Блажка попыталась сдержать улыбку, но та все равно появилась.
– Меня не за блаженный вид так назвали.
– Знаю, – проговорила Жрика уже серьезнее. – Идрис это тоже мне сказал.
– Тебе стоит называть его копытным именем.
Жрика издала губами неприличный звук и пренебрежительно махнула рукой.
– Называю так, как мне нравится.
– А тебе нравится, да? – сказала Блажка, оценивающе глядя на полурослицу. – Так зачем все это? Когда я предлагала тебе место здесь, я не ожидала, что ты будешь баюкать малышей.
– Ну, если ты ожидала, что я буду сосать члены, чтобы заслужить право быть здесь, то тебя ждет разочарование. – Жрика задумчиво склонила голову набок. – Хотя если бы меня попросил тот лысый бледный полукровка…
– Колпак? – спросила Блажка, ощущая, как улыбка снова поползла по лицу.
Жрика лишь тихо присвистнула.
Найдя мысль об этом тревожной, причем не из-за полурослицы, Блажка вернула разговор к тому, что вызывало у нее интерес изначально.
– Я просто имела в виду, что в Отрадной есть чем заняться и за стенами приюта.
Жрика строго посмотрела на нее.
– Ты думаешь, заботиться о детях – слишком просто.
Это был не вопрос.
Блажка уверенно покачала головой.
– Нет, но прийти из Ямы…
Жрика подняла обе руки, призывая ее замолчать. Затем повернула их ладонями вверх, растопырив пальцы, и изобразила ими чаши весов.
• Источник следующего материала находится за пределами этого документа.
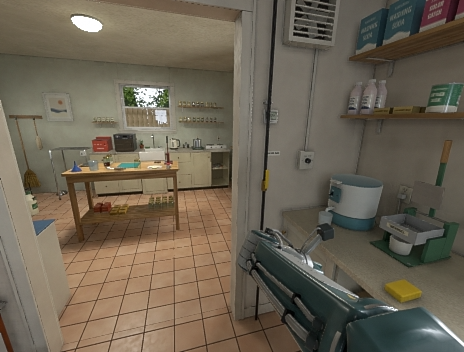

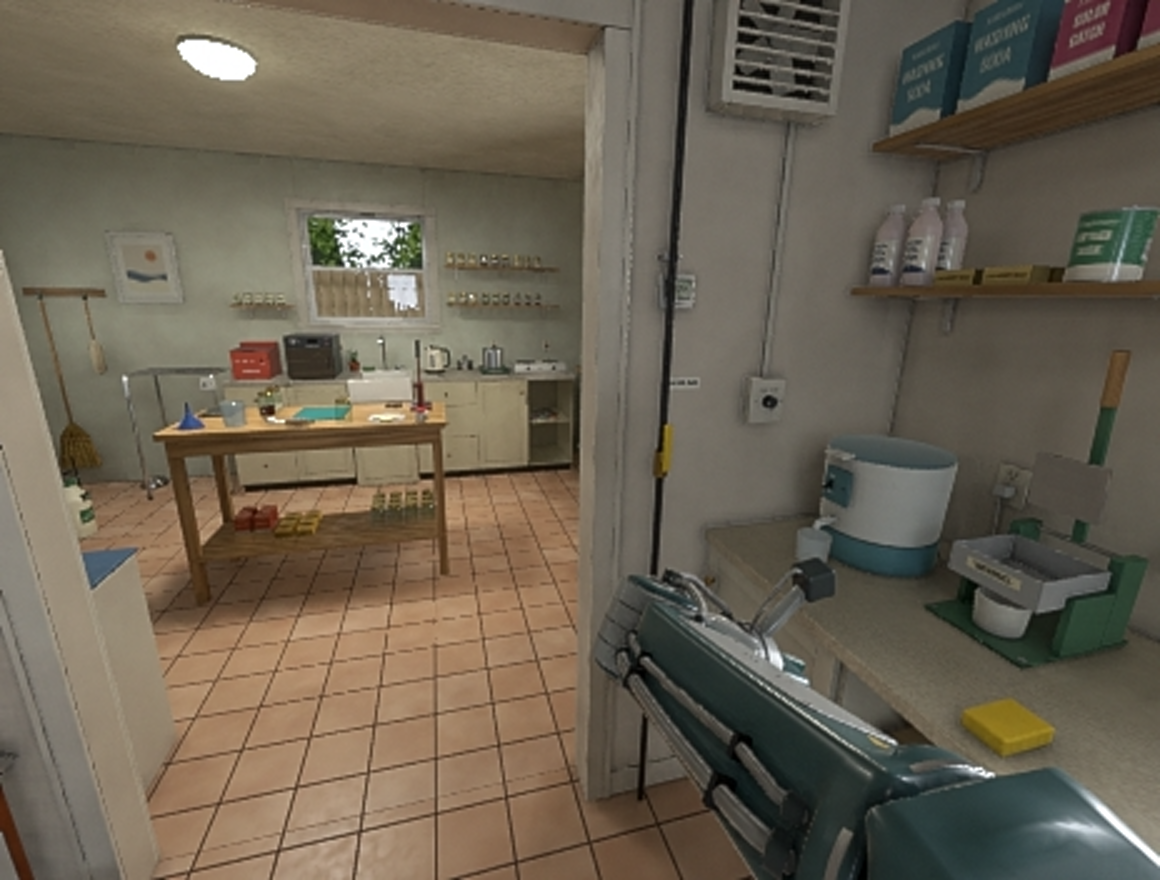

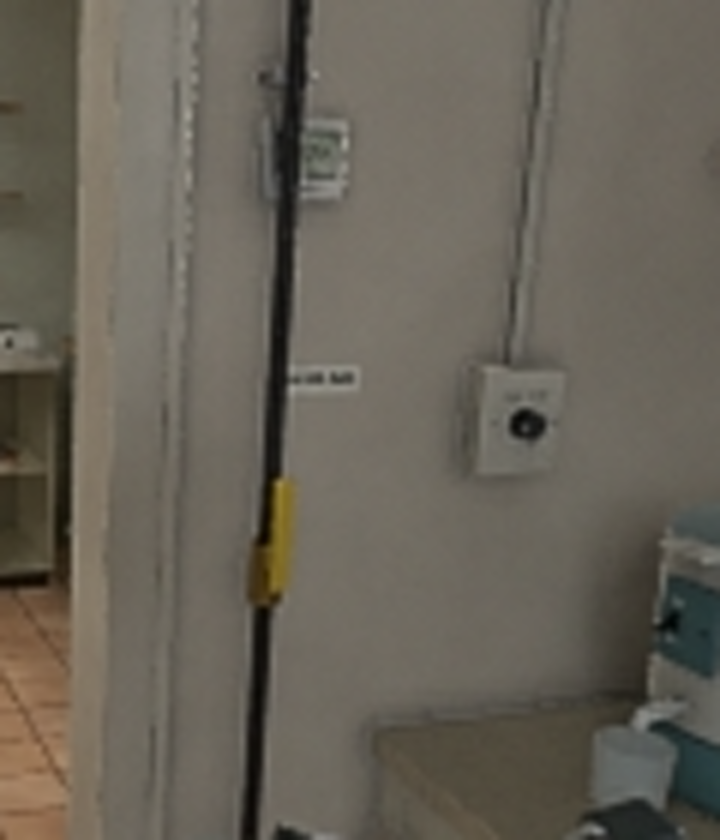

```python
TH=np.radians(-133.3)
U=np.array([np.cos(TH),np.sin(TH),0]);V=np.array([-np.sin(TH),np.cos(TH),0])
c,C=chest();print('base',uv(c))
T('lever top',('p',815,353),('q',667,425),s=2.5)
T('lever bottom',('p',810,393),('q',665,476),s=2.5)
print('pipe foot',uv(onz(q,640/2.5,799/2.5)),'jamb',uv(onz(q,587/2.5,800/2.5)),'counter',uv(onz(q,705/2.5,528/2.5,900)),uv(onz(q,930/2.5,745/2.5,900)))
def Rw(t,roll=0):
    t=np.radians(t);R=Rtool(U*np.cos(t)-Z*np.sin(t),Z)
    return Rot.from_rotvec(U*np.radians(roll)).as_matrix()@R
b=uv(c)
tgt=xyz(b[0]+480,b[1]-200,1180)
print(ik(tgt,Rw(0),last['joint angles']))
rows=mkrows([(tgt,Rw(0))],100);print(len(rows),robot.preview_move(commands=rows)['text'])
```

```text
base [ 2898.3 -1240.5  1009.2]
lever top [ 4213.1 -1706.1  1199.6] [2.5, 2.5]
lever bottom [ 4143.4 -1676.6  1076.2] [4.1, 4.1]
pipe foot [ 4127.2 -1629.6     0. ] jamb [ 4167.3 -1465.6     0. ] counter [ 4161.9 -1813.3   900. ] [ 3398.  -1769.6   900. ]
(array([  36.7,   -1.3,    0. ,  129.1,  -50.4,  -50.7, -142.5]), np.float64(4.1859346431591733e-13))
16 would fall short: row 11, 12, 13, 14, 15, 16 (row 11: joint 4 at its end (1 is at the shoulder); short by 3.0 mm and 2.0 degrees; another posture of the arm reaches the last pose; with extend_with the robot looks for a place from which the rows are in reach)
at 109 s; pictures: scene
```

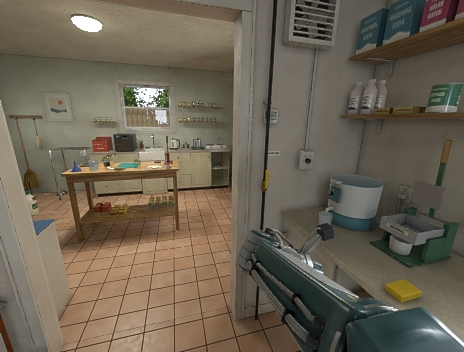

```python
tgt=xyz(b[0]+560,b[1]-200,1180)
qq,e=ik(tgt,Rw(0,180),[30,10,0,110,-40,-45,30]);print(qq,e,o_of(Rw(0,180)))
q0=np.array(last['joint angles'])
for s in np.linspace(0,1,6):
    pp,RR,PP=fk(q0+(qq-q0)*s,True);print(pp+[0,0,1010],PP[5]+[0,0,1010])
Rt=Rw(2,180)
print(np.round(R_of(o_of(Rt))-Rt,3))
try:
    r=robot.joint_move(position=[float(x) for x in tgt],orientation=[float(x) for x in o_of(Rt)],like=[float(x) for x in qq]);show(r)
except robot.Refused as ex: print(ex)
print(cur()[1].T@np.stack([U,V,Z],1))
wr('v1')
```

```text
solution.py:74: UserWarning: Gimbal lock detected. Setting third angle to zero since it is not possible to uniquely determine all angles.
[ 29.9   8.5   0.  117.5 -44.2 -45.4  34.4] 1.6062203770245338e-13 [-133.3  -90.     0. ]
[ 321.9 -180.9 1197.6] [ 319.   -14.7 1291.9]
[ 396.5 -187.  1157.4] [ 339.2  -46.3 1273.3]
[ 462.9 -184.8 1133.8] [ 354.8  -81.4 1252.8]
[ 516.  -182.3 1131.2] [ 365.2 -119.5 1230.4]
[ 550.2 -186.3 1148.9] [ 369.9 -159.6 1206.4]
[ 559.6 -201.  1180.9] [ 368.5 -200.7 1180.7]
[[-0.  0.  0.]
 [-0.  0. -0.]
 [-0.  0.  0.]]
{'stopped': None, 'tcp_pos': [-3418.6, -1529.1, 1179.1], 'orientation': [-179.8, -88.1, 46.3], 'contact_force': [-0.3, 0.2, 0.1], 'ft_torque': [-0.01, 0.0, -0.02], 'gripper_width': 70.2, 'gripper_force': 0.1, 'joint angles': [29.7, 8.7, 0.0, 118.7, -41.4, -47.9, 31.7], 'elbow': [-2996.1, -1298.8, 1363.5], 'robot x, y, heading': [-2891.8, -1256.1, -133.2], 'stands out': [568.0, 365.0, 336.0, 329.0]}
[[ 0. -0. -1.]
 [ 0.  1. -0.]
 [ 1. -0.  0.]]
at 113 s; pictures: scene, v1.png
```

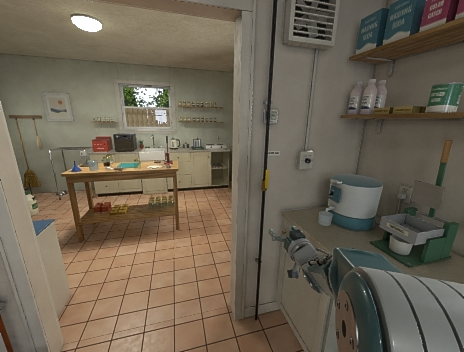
– Драться с животными в яме под восторженные крики всяких выродков. Или держать, мыть, кормить очаровательных маленьких существ, которые способны максимум случайно тебя опи́сать. Если тебе трудно понять такой выбор, моя девочка, то у тебя очень странные взгляды на жизнь.
Блажка не ответила. Голая правда лишила ее голоса.
Жрика шлепнула ее по голени.
– Ой, не бери в голову. Зуб даю, вы, полуорки, угрюмый народ. И ты вполне себе нормальная. Со временем, может быть, жизнь или смерть тебя изменят. Подерешься достаточно лет и поймешь, что перспектива подтирать маленькие задницы – это совсем не так противно. Тебе даже самой захочется этим заняться. И не потому что у тебя щель между ног! Черт, даже Идрису только этого и хочется, но его дурная башка этого еще не понимает.